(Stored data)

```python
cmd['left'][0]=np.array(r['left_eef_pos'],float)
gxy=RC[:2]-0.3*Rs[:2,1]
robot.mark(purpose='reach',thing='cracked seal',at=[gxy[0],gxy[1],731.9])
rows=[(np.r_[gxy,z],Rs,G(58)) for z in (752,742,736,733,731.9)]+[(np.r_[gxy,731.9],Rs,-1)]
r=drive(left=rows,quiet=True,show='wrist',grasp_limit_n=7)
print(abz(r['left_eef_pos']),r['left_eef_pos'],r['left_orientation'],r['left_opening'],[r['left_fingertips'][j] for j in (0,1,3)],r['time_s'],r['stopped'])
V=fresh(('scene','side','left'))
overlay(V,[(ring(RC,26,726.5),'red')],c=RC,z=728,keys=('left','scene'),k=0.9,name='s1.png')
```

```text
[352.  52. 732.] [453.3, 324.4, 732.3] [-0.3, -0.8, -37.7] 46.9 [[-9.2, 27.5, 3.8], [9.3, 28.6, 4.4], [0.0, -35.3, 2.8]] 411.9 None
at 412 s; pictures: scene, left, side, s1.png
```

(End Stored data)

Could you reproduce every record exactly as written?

```python
cmd['left'][0]=np.array(r['left_eef_pos'],float)
gxy=RC[:2]-0.3*Rs[:2,1]
robot.mark(purpose='reach',thing='cracked seal',at=[gxy[0],gxy[1],731.9])
rows=[(np.r_[gxy,z],Rs,G(58)) for z in (752,742,736,733,731.9)]+[(np.r_[gxy,731.9],Rs,-1)]
r=drive(left=rows,quiet=True,show='wrist',grasp_limit_n=7)
print(abz(r['left_eef_pos']),r['left_eef_pos'],r['left_orientation'],r['left_opening'],[r['left_fingertips'][j] for j in (0,1,3)],r['time_s'],r['stopped'])
V=fresh(('scene','side','left'))
overlay(V,[(ring(RC,26,726.5),'red')],c=RC,z=728,keys=('left','scene'),k=0.9,name='s1.png')
```

```text
[352.  52. 732.] [453.3, 324.4, 732.3] [-0.3, -0.8, -37.7] 46.9 [[-9.2, 27.5, 3.8], [9.3, 28.6, 4.4], [0.0, -35.3, 2.8]] 411.9 None
at 412 s; pictures: scene, left, side, s1.png
```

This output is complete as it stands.